Não deixa de haver uma certa ironia nesses acordos. Baseada em Seattle, nos EUA, a gigante Starbucks foi um dos alvos preferidos dos militantes anti-globalização nos protestos mundo afora. Provavelmente, só o McDonald’s teve mais lojas quebradas. Dylan, em compensação, já foi visto como um símbolo anti-establishment. Pelo visto equivocadamente. Mas não chega a ser uma surpresa, já que no ano passado o cantor permitiu que uma compilação exclusiva fosse vendida pela grife de lingerie Victoria’s Secret.
Mas esse apetite da Starbucks não é visto com bons olhos pela concorrência. No Canadá, por exemplo, a HMV, uma das principais lojas de venda de discos no país –e uma das maiores redes do mundo— recolheu todos os discos de Dylan de suas prateleiras. Foi uma retaliação contra o contrato de exclusividade com a Starbucks na distribuição do último disco do cantor, “Live at the Gaslight 1962”.
A HMV já tinha boicotado CDs de Alanis Morissette e dos Rolling Stones para mostrar sua insatisfação com contratos de exclusividade.
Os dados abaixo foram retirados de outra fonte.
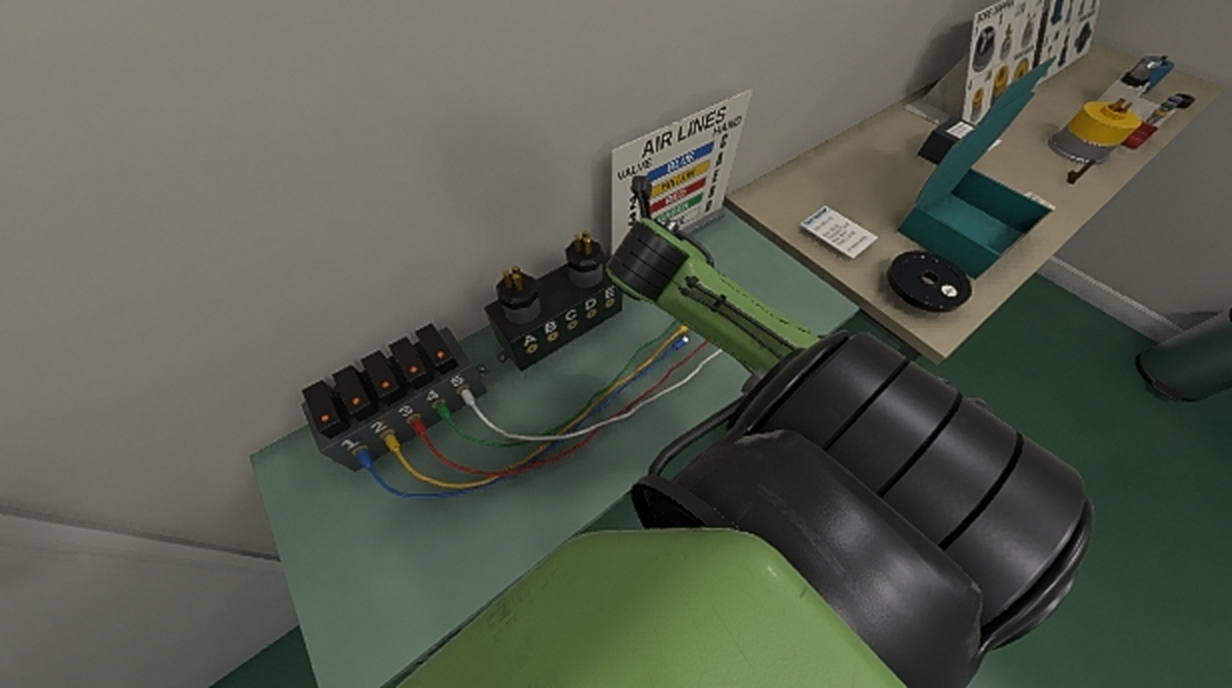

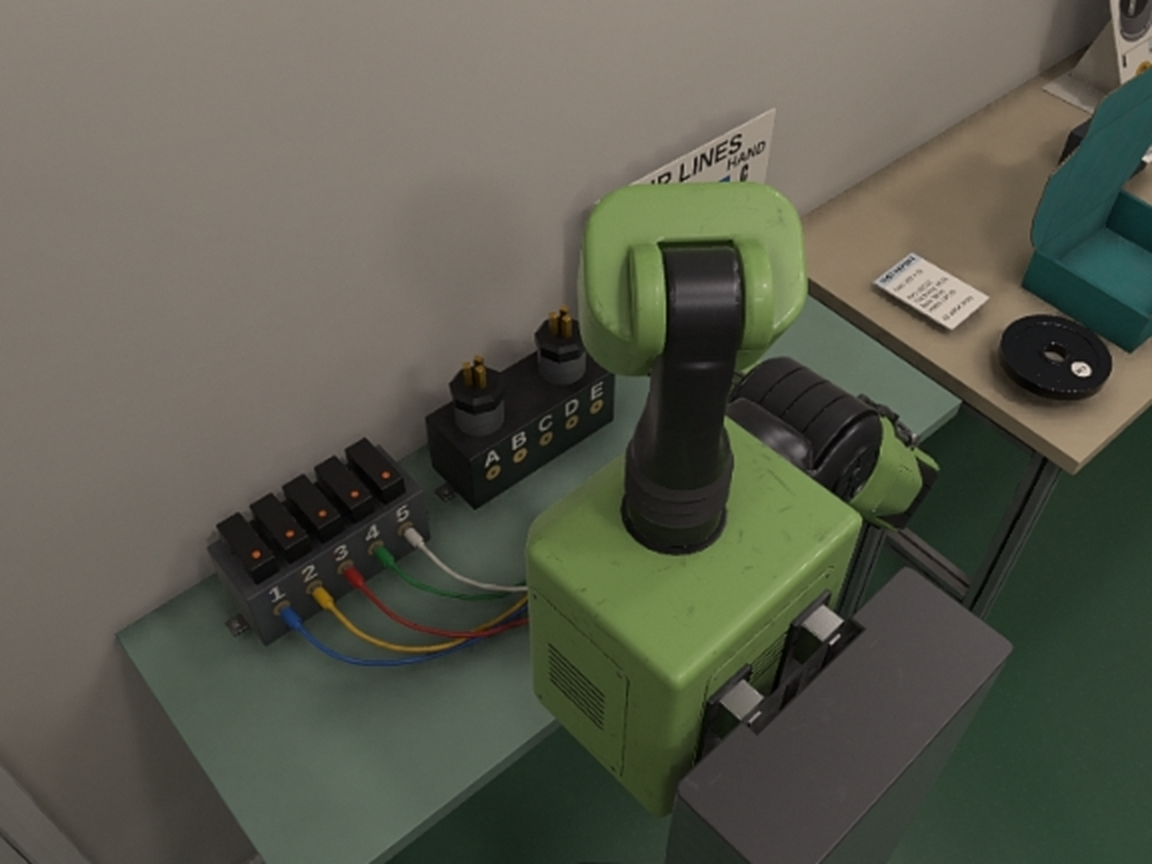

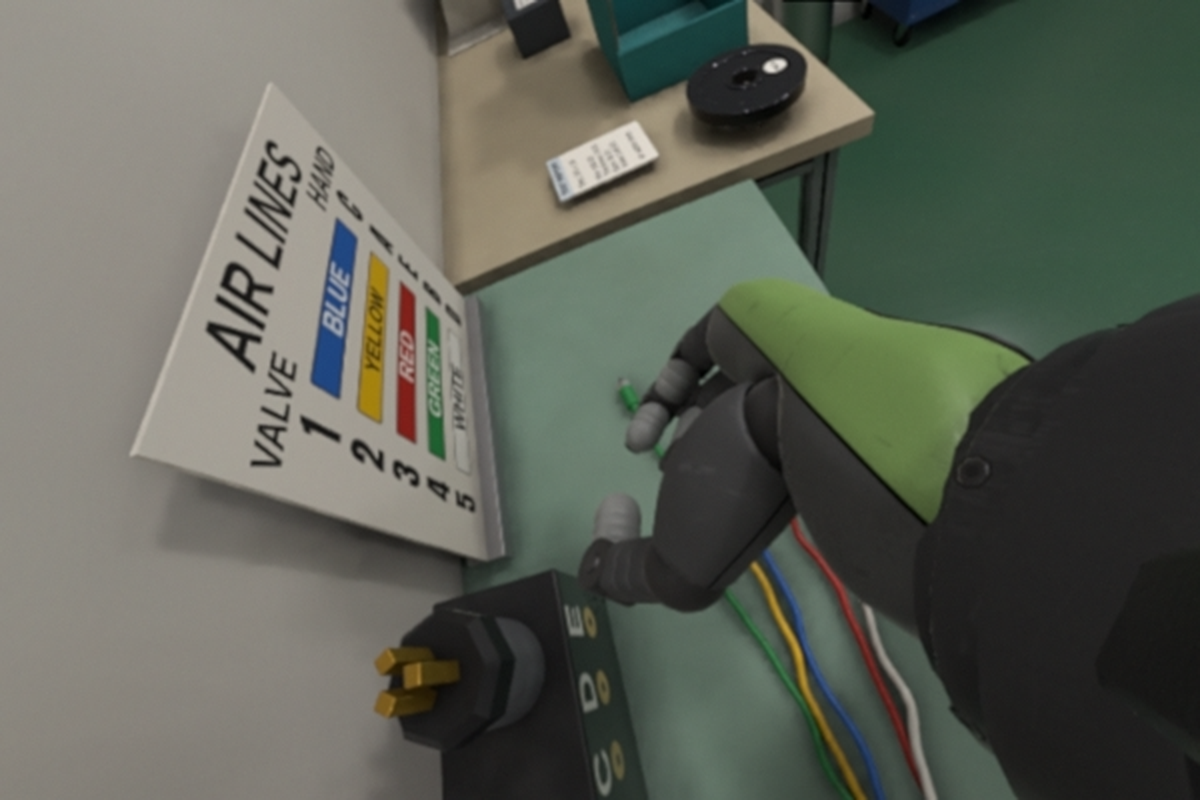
Há poucos meses a Starbucks fechou um contrato de exclusividade com Alanis para vender sozinha nos EUA e no Canadá, durante seis semanas, a recém produzida versão acústica do disco de maior sucesso da cantora, “Jagged Little Pill” (de 1995).
Ainda não é possível saber como essa disputa evoluirá quando essa estratégia da Starbucks, hoje restrita à América do Norte, se espalhar para o resto do mundo. De todo modo, é possível que chegue ao Brasil. A rede de cafeterias tem um projeto antigo de se instalar no Brasil. Recentemente os boatos a esse respeito ganharam força novamente.